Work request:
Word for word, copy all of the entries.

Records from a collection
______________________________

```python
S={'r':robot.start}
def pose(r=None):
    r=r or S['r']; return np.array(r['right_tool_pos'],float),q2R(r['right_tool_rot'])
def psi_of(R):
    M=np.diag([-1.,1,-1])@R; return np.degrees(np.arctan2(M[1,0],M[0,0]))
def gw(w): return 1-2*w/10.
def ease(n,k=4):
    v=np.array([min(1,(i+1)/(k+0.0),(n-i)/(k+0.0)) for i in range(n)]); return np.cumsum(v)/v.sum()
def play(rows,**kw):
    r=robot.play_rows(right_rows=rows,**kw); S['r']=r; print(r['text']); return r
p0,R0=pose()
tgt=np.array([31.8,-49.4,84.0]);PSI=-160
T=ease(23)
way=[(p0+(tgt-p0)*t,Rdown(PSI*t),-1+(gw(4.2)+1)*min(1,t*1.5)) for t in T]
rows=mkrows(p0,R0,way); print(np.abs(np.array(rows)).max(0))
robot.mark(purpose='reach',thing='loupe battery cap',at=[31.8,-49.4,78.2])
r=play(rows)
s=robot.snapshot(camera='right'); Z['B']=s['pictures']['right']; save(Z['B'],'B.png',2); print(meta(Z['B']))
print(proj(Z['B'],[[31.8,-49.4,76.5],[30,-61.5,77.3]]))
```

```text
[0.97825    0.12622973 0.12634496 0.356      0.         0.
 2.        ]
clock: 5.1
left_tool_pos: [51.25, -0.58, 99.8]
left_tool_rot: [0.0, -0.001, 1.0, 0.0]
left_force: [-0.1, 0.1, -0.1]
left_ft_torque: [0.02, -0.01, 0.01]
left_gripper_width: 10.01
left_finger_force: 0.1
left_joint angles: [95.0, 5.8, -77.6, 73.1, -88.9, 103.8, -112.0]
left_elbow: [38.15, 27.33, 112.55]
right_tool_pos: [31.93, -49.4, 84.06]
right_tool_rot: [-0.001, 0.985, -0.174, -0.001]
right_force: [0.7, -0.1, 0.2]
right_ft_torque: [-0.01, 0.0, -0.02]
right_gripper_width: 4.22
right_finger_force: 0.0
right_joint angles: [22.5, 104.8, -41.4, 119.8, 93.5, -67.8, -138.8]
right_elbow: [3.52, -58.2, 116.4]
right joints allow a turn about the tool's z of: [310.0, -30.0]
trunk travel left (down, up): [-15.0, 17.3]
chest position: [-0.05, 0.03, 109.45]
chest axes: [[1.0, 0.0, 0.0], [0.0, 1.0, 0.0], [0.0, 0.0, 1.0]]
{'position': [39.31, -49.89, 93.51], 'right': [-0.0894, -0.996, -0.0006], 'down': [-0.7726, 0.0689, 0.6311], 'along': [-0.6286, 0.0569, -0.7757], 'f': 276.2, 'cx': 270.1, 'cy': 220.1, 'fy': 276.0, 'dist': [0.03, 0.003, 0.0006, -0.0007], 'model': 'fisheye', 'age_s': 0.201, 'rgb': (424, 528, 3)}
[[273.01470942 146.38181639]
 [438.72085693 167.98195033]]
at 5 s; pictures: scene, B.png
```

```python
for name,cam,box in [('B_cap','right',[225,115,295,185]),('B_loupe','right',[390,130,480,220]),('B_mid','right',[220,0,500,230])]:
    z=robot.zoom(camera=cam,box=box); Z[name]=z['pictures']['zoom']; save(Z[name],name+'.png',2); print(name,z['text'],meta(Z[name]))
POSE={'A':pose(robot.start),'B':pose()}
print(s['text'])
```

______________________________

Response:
```python
S={'r':robot.start}
def pose(r=None):
    r=r or S['r']; return np.array(r['right_tool_pos'],float),q2R(r['right_tool_rot'])
def psi_of(R):
    M=np.diag([-1.,1,-1])@R; return np.degrees(np.arctan2(M[1,0],M[0,0]))
def gw(w): return 1-2*w/10.
def ease(n,k=4):
    v=np.array([min(1,(i+1)/(k+0.0),(n-i)/(k+0.0)) for i in range(n)]); return np.cumsum(v)/v.sum()
def play(rows,**kw):
    r=robot.play_rows(right_rows=rows,**kw); S['r']=r; print(r['text']); return r
p0,R0=pose()
tgt=np.array([31.8,-49.4,84.0]);PSI=-160
T=ease(23)
way=[(p0+(tgt-p0)*t,Rdown(PSI*t),-1+(gw(4.2)+1)*min(1,t*1.5)) for t in T]
rows=mkrows(p0,R0,way); print(np.abs(np.array(rows)).max(0))
robot.mark(purpose='reach',thing='loupe battery cap',at=[31.8,-49.4,78.2])
r=play(rows)
s=robot.snapshot(camera='right'); Z['B']=s['pictures']['right']; save(Z['B'],'B.png',2); print(meta(Z['B']))
print(proj(Z['B'],[[31.8,-49.4,76.5],[30,-61.5,77.3]]))
```

```text
[0.97825    0.12622973 0.12634496 0.356      0.         0.
 2.        ]
clock: 5.1
left_tool_pos: [51.25, -0.58, 99.8]
left_tool_rot: [0.0, -0.001, 1.0, 0.0]
left_force: [-0.1, 0.1, -0.1]
left_ft_torque: [0.02, -0.01, 0.01]
left_gripper_width: 10.01
left_finger_force: 0.1
left_joint angles: [95.0, 5.8, -77.6, 73.1, -88.9, 103.8, -112.0]
left_elbow: [38.15, 27.33, 112.55]
right_tool_pos: [31.93, -49.4, 84.06]
right_tool_rot: [-0.001, 0.985, -0.174, -0.001]
right_force: [0.7, -0.1, 0.2]
right_ft_torque: [-0.01, 0.0, -0.02]
right_gripper_width: 4.22
right_finger_force: 0.0
right_joint angles: [22.5, 104.8, -41.4, 119.8, 93.5, -67.8, -138.8]
right_elbow: [3.52, -58.2, 116.4]
right joints allow a turn about the tool's z of: [310.0, -30.0]
trunk travel left (down, up): [-15.0, 17.3]
chest position: [-0.05, 0.03, 109.45]
chest axes: [[1.0, 0.0, 0.0], [0.0, 1.0, 0.0], [0.0, 0.0, 1.0]]
{'position': [39.31, -49.89, 93.51], 'right': [-0.0894, -0.996, -0.0006], 'down': [-0.7726, 0.0689, 0.6311], 'along': [-0.6286, 0.0569, -0.7757], 'f': 276.2, 'cx': 270.1, 'cy': 220.1, 'fy': 276.0, 'dist': [0.03, 0.003, 0.0006, -0.0007], 'model': 'fisheye', 'age_s': 0.201, 'rgb': (424, 528, 3)}
[[273.01470942 146.38181639]
 [438.72085693 167.98195033]]
at 5 s; pictures: scene, B.png
```

```python
for name,cam,box in [('B_cap','right',[225,115,295,185]),('B_loupe','right',[390,130,480,220]),('B_mid','right',[220,0,500,230])]:
    z=robot.zoom(camera=cam,box=box); Z[name]=z['pictures']['zoom']; save(Z[name],name+'.png',2); print(name,z['text'],meta(Z[name]))
POSE={'A':pose(robot.start),'B':pose()}
print(s['text'])
```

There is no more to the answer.